Sprint, MCI WorldCom Announce $115 BillionMerger
November 1, 1999
Posted: 11/1999
Sprint, MCI WorldCom Announce $115 Billion
Merger
By Ken Branson
MCI WorldCom Inc. and Sprint Corp. have agreed to merge in what may be the biggest U.S.
corporate combination ever.
When the merger closes some time in the second half of 2000, the new company’s name
will be WorldCom, company officials say.
The two companies reached an agreement after Sprint’s board of directors reportedly
chose MCI WorldCom’s offer over that of BellSouth Corp., Atlanta. News media reports have
put the BellSouth offer at $72 billion, but no one at BellSouth could be reached to
confirm or deny that offer. BellSouth issued a statement confirming that Sprint and
BellSouth had been in negotiations but that the talks had concluded without an agreement
being reached.
"I’m not the only cowboy any more," says MCI WorldCom CEO Bernard J. Ebbers.

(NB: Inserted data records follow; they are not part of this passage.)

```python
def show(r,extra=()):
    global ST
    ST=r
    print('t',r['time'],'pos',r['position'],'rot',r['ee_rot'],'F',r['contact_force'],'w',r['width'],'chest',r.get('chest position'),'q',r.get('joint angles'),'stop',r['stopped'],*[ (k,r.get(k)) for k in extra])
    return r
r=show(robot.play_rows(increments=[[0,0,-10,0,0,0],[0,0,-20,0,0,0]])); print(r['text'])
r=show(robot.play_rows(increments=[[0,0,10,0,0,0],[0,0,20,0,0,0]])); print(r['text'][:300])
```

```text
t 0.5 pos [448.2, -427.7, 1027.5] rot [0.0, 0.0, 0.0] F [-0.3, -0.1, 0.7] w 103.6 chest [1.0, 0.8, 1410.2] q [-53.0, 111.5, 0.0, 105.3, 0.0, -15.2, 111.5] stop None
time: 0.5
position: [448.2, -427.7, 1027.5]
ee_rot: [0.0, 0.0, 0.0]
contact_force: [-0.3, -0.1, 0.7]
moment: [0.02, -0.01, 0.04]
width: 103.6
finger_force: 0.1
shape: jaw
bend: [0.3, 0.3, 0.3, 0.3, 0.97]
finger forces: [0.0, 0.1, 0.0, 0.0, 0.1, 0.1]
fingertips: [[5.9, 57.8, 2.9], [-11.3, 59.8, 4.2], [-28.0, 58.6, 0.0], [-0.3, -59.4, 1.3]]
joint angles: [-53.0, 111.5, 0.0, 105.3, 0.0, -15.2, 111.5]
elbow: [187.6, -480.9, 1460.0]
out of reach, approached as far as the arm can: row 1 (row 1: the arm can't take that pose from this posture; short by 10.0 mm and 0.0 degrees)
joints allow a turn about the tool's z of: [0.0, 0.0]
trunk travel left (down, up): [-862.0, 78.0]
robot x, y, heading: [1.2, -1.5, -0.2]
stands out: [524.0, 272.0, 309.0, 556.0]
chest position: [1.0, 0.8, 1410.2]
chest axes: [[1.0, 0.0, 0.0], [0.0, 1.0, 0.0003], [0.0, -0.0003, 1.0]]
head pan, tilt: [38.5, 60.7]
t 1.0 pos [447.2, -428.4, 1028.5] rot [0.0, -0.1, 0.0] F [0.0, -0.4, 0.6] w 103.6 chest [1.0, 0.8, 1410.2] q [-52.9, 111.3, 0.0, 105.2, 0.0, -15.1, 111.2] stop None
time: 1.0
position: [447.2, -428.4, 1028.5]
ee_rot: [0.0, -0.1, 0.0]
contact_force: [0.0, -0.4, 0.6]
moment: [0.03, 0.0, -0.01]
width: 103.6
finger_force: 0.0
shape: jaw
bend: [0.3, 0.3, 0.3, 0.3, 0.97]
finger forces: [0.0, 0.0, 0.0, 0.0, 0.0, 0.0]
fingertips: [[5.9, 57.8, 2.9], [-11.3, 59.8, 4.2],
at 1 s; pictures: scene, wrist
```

"Bill [Esrey] doesn’t get any credit for it, but he’s every bit as much a cowboy as I
am."
Sprint Chairman and CEO William T. Esrey and Ebbers say that several issues will remain
open for a while: Which of them will do what under the new structure, how many of the
combined company’s 140,000 employees will lose their jobs and how the brand names (MCI
WorldCom, UUNET, Sprint, Sprint PCS, 10-10-321 and others) will be used.
Regarding the first issue, Ebbers points out that nearly all his present senior
managers in MCI WorldCom joined the company as a result of mergers and now are laboring
happily in the merged vineyard. Ebbers and Esrey concede there probably is some overlap
among employees, but stress that the merger will result in more people, not fewer,
being employed by the merged company. Ebbers adds that some may be kept on even though the
logic of efficiency suggests they be let go. "Is it better to keep people now, or let
them go and then try to hire them back when you need them?" Ebbers asks rhetorically.
He suggests he would be inclined to keep people, and "grow into" needing them.
As to brand names, Ebbers says WorldCom will keep the two companies’ brand names, but
he isn’t sure how they will be used.
Ebbers and Esrey emphasize that the merger will create the largest, integrated, wholly
owned communications network in the world. "Facilities, facilities, facilities,"
Ebbers says. "We are absolutely believers in what we call on-net strategy. From
origination to termination, we want the customers not to leave our own network."
Ebbers goes out of his way to praise Sprint PCS, Sprint’s mobile wireless service, and
Integrated On-Demand (ION), Sprint’s asynchronous transfer mode (ATM)-based integrated
network strategy, which, he says, will form a key part of WorldCom’s strategy. Analysts
seem to agree.
"MCI WorldCom has a very strong story except for wireless," says Jeffrey
Kagan, an independent telecom analyst based in Atlanta. "This deal will fill in the
wireless gap."
But a warning toxin has been sounded in regulatory quarters.
"American consumers are enjoying the lowest long distance rates in history and the
lowest Internet rates in the world for one reason: competition," says William E.
Kennard, chairman of the Federal Communications Commission (FCC). "Competition has
produced a price war in the long distance market. This merger appears to be a surrender.
How can this be good for consumers?"
Ebbers insists that it will be good for consumers, and says he and Esrey understand
that the burden of proof is on them. He maintains, as well, that it is "foolish"
to view the industry as segmented into long distance and local markets, because the
technology powering networks doesn’t care whether a communication is local or long
distance. Soon, he says, consumers won’t care either, but will be buying bundled services
from the likes of the new WorldCom.
When WorldCom (as it was then known) merged with the former MCI Communications Corp.
last year, the European Commission (EC) forced it to divest itself of its Internet
backbone–which was sold to Cable & Wireless plc, London. Ebbers says he and Esrey are
prepared to address any such concerns the EC may voice this time around, but he didn’t say
how. Both MCI WorldCom (which owns UUNET Technologies) and Sprint own Internet backbones.
Additionally, MCI WorldCom and Sprint are direct competitors in Brazil, where MCI
WorldCom controls Embratel Participoes S.A., Sao Paulo, the country’s incumbent long
distance provider and the only company in Brazil with a nationwide Internet protocol (IP)
network. Sprint has bought the "mirror license" in Brazil, which allows it to
compete with Embratel. The head of the Brazilian regulatory body, Anatel, has said that
the agreement with Sprint will have to be reworked.